Thursday, Feb 21, 2019 —

                                                                            Gratitude

 I am spending a weekend in the country, at an adorable cottage on my daughter’s farm, near The Plains, VA. The weather has gone from a temperature of 67 degrees when I arrived on Friday, to a cold wet rain with the threat of snow or sleet on Sunday night.  It’s typical Virginia late winter/early spring weather. I don’t believe it will snow tonight. But still, the weather is a constant mystery. And I love it. The fact that it is so changeable is fun. I have plenty of warm clothes. And I am so grateful for everything. So grateful to have the chance to come here and decompress.

The fireplace in the cottage is made of stone, not firebrick, and it throws off a lot of heat. There is a joke around the farm, about how much wood I use. It is true that I am profligate with wood burning; I love the sight and sound of an open fire so much. I could stare at the fire for hours–It brings all sorts of imagination to the fore. Before I knew about meditation, I loved to look at the fire in a fireplace and let my mind rest. “Sometimes I sets and thinks, and sometimes, I just sets” is an old Virginia expression to which I relate.

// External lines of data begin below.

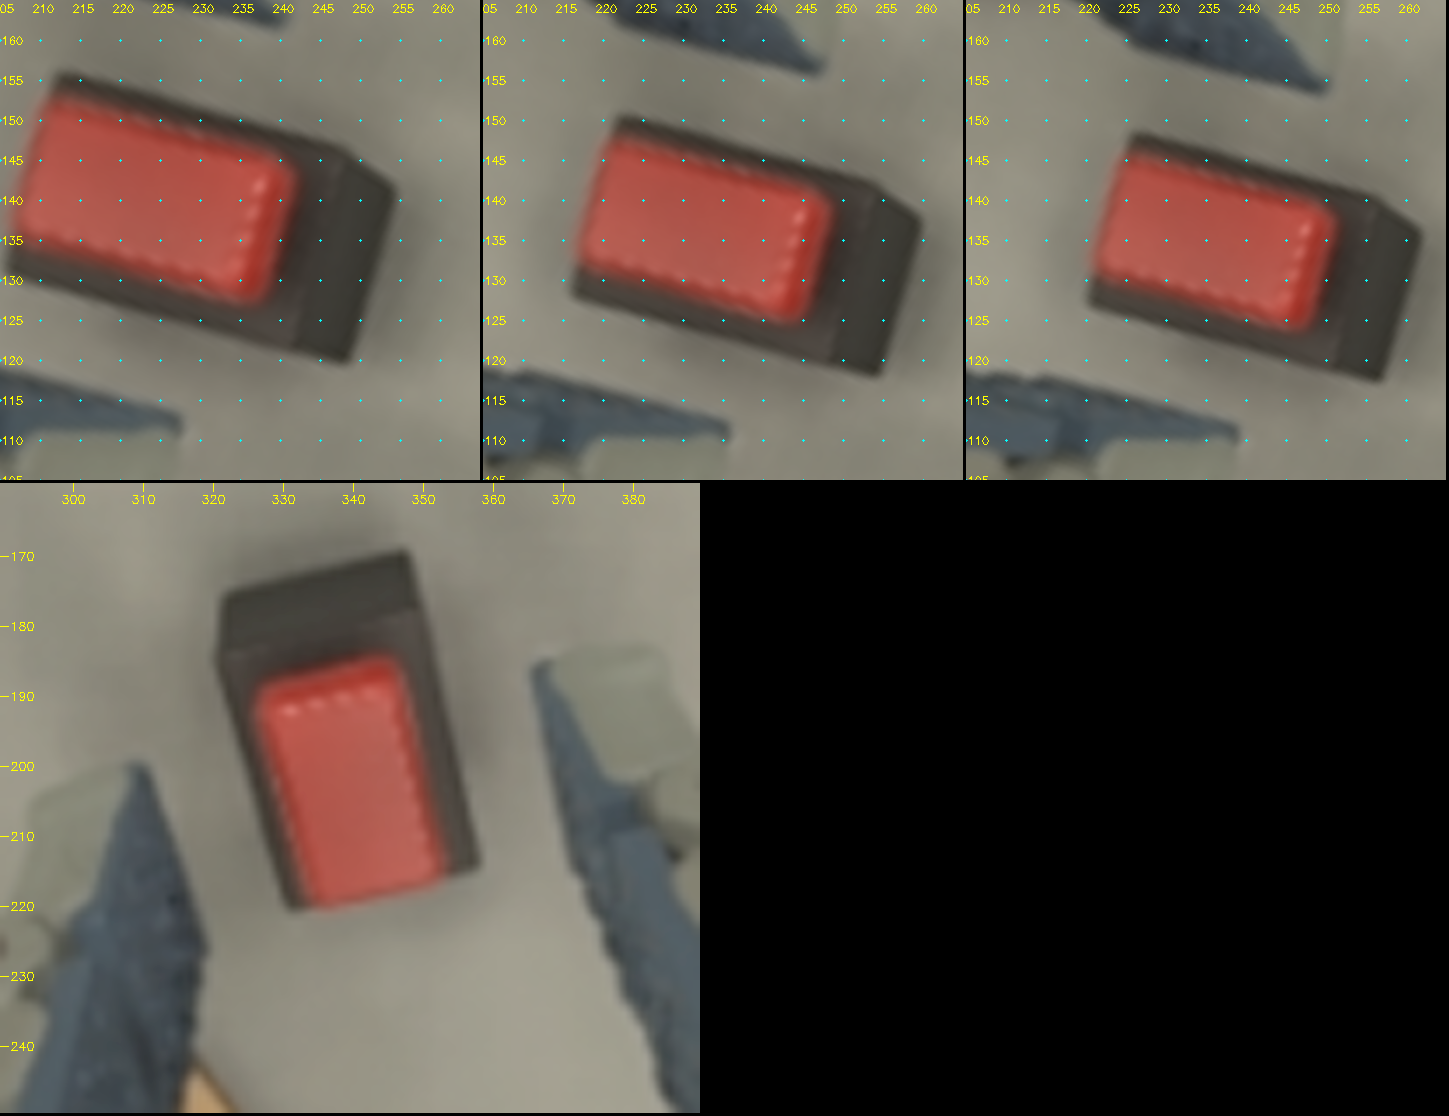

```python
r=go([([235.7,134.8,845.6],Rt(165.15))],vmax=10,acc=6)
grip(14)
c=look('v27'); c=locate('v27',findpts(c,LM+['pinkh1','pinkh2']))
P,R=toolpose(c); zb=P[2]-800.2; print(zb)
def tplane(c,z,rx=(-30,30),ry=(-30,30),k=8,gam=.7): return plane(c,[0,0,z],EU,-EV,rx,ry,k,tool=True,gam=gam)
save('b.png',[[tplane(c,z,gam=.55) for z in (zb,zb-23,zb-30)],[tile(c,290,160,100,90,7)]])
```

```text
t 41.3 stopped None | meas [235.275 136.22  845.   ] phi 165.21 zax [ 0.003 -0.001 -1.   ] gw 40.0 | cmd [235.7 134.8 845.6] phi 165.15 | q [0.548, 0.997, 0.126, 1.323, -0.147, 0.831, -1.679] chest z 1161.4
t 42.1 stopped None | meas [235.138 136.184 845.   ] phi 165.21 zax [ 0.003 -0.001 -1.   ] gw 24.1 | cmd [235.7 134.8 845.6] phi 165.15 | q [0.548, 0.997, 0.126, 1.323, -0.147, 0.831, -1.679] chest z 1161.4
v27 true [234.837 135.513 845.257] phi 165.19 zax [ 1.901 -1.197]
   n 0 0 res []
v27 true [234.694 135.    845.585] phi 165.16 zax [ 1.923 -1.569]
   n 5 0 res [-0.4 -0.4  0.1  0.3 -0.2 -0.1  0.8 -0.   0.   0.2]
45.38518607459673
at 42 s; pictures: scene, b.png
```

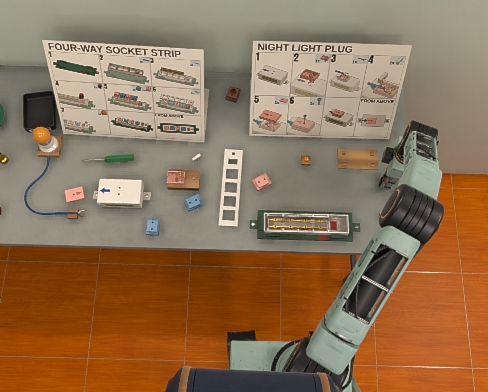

And a fire in the fireplace is one trigger for that same sort of non-thinking that meditation brings about. Restful in the extreme.

Everywhere I look, there is beauty, and peace. A huge pond ripples and glistens with reflected light from the sky– no sun today but a glistening, rippling expanse of water that seems to be trying to move outside its banks. Hundreds of daffodils are emerging, halfway up out of the ground. They must be confused by the different signals that Mother Nature is sending them.” Rise Up!” “No, never mind. Hang tight.” And though the leaves on the poor little struggling spring flowers have brown tips where frost has tainted them, the stems will soar, soon enough and blossoms open. Yellow blooms will extend soon down the driveway and we will know for sure that spring is here. We are on the way to the month of March now. More than halfway through February.

The gratitude I feel extends well past this farm. The entire countryside, unblemished by commercial space or even many houses, is open to all the wildlife that lives here. Deer herds are actually a problem. Bears are sighted regularly, and possums and raccoons and squirrels and rabbits and chipmunks abound. Birds are plentiful; even hawks and eagles soar in the sky above this county. Riders on horseback and runners on foot share these roads with bicyclers, who seem to come in droves. No wonder they are here. We have hundreds of miles of dirt roads. We also have wonderful two- lane, paved roads, which many people wish the bicyclers would stay off. I do worry about someone running them down, by accident.

When I wake up here in the cottage, my heart is full the moment I realize I am in my own bed, my old bed from my own, former house.  Here in the cottage, of course, it is different from city living. Sometimes the heat is off, or it is intensely windy. At times like that I am grateful for the curtains surrounding my bed, and I draw them the moment I get in. It makes a little house for me to stay, snug and warm, and cuddling my dog, Magnus, for added warmth.

Most of the time, I now live in Washington, D.C. with my 101 year old mother. I sleep in my old room, in my childhood house.  There is already a bed in that room, SO, there was no point in bringing my bed to Washington. Besides, my bed is a four-poster, with high posts. We did measure to see if it would fit in my bedroom at Mother’s, but it would not because the eaves in that bedroom come down too close and too low. So. I sleep in the bed that was there, missing my own bed in the cottage, with its pretty hangings which I can draw if it gets too cold. At Mother’s, the central heat is very effective. There is no need for bed-hangings.

My sensitivity to gratitude has been heightened by meditation. I believe that meditation has altered something in me, and I am forever changed. When such intense gratitude engulfs me, I wallow in it. Being grateful for the gratitude may sound silly. But that is how I feel. And I believe it is contagious. Be careful. You might catch it from reading this.

If I let myself, I will never be able to stop thinking of things for which to be grateful. For the peace that engulfs me, and all the things around me. The sheets on the bed, the feather pillows upon which I rest my head and the duvet that keeps me cosy. My warm dog, who sleeps beside me every night. My fireplace and tiny kitchen, indoor plumbing and central heat and air conditioning.

Best of all for daily comfort is Magnus. What a marvelous thing it is to have a loving dog. I appreciate him for the companionship he gives. We all need something to love and if you do not have a partner, it is important to find something else upon whom to bestow your affection. Dogs are super easy to love, and they love us unconditionally. Never underestimate the power of love, even the love between a dog and its owner. That feeling of love actually sends positive physiological signals to our bodies and our souls. Thank goodness for pets, all varieties.  I am grateful.